Considéré comme le plus grand oiseau d’Europe, le gypaète barbu était surnommé jadis le «voleur d’agneaux», mais cette réputation n’est pas méritée. Il se nourrit uniquement de cadavres d’animaux, et presque exclusivement de leurs os. S’ils sont trop gros pour être avalés, il les fait tomber sur les rochers pour les briser.
Les gypaètes barbus installent la plupart du temps leur nid (aire) au-dessus de la limite des arbres, dans des zones rocheuses. Comme ils ne chassent pas eux-même, ils choisissent des régions peuplées de nombreux chevreuils, chamois et autres ongulés. Il n’y a que dans un tel environnement qu’un nombre suffisant d’animaux meurent de maladie, de faim ou d’accident, de sorte que ces rapaces trouvent assez de nourriture. Ils volent souvent à basse altitude, car ils repèrent leurs proies grâce à leur vue.
Le gypaète barbu ne chasse pas lui-même, il se nourrit presque exclusivement de charognes, et surtout de leurs os.
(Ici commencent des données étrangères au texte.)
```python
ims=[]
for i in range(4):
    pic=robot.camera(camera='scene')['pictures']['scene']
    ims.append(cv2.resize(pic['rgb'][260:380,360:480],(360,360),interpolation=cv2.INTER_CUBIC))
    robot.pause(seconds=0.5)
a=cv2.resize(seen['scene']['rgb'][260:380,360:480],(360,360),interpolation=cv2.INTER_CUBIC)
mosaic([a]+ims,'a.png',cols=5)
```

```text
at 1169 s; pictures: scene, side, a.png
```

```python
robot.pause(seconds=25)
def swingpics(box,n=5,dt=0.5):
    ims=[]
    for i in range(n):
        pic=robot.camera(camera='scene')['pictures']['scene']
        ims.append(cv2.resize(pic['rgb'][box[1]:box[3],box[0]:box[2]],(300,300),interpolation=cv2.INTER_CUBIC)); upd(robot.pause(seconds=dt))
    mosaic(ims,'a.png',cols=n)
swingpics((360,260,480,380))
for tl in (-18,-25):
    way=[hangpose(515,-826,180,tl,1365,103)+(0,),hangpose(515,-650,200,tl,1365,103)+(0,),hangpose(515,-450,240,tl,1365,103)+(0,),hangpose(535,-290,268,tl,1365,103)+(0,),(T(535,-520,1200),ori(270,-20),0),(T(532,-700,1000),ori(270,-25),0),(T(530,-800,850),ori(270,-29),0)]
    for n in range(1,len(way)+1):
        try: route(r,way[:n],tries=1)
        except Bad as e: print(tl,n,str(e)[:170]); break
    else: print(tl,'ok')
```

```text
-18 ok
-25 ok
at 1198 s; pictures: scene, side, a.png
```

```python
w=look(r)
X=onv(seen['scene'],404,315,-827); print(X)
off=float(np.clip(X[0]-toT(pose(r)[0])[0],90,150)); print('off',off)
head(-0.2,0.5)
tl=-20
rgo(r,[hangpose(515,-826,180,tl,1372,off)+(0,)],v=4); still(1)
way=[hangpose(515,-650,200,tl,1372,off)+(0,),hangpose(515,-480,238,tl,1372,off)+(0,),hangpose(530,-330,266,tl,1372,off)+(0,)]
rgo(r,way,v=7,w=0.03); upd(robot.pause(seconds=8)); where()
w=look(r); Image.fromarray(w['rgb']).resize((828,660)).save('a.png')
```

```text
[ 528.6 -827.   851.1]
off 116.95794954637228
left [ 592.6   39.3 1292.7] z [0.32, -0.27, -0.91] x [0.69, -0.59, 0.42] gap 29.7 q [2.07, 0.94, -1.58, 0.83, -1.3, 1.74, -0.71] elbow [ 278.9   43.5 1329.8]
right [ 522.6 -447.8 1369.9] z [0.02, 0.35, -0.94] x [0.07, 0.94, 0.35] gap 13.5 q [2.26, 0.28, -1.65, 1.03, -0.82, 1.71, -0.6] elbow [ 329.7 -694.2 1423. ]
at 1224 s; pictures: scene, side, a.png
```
Son œsophage étant extensible, il peut en avaler des presque aussi longs qu’une règle. Ce sont les sucs gastriques de son estomac qui lui permettent de digérer même de gros morceaux.
Si un os est trop gros, le gypaète le transporte jusqu’à un endroit jonché d’éboulis et de blocs rocheux. Là, il laisse tomber l’os d’une hauteur de 50 à 80 mètres afin qu’il se brise en morceaux. Il répète parfois cette opération plusieurs fois jusqu’à ce que les morceaux puissent tenir dans son bec.
Les gypaètes sont des rapaces diurnes. Très craintifs, ils évitent le plus possible la proximité des êtres humains.
À l’âge de huit mois environ, le jeune gypaète quitte le territoire de ses parents. Il entreprend alors souvent de longues pérégrinations jusqu’à ce qu’il choisisse son propre territoire. Celui-ci se trouve souvent à proximité du lieu où il est né.
Les gypaètes barbus ne s’accouplent qu’à partir de cinq ans environ. Le couple reste alors souvent ensemble toute sa vie et défend son territoire contre d’autres gypaètes barbus.
Le nid, constitué de branches, d’herbes, de brins de laine de mouton ou de poils d’animaux, est souvent aménagé dans une grotte ou une cavité rocheuse bien protégée.
Entre décembre et février, la femelle pond deux œufs, que les parents couveront à tour de rôle. Les oisillons sortent de leur coquille au début du printemps, une période où s’alimenter est facile car de nombreux animaux n’ont pas survécu aux rigueurs de l’hiver. Le premier poussin, plus robuste, se montre souvent agressif avec son cadet et celui-ci ne parvient généralement pas à survivre au-delà de quelques semaines. En fait, le second œuf est une sorte de réserve pour le cas où il arriverait malheur au premier.
Le petit gypaète prend son envol après quatre mois environ.
Il y a plus de 100 ans, les habitant·es des Alpes ont exterminé les gypaètes barbus car ils·elles en avaient peur. Ils·elles pensaient que ces rapaces chassaient leurs moutons, et même attrapaient les petits enfants pour les dévorer. Tout cela est bien évidemment faux.
Depuis, les gypaètes sont revenus mais ils sont toujours menacés. Leur habitat est détruit dans de nombreuses régions et leur nourriture se fait rare. Ils meurent alors souvent d’empoisonnement en mangeant des animaux abattus par des munitions au plomb. Parfois, ils se retrouvent pris dans les lignes électriques. Et s’ils sont dérangés par les êtres humains pendant la couvaison, leurs petits risquent de mourir.
Pendant longtemps, le gypaète avait complètement disparu de l’arc alpin. Depuis 1970, le WWF participe à un vaste projet de réintroduction de cet animal. Plusieurs oiseaux nés en captivité ont déjà été relâchés dans la nature.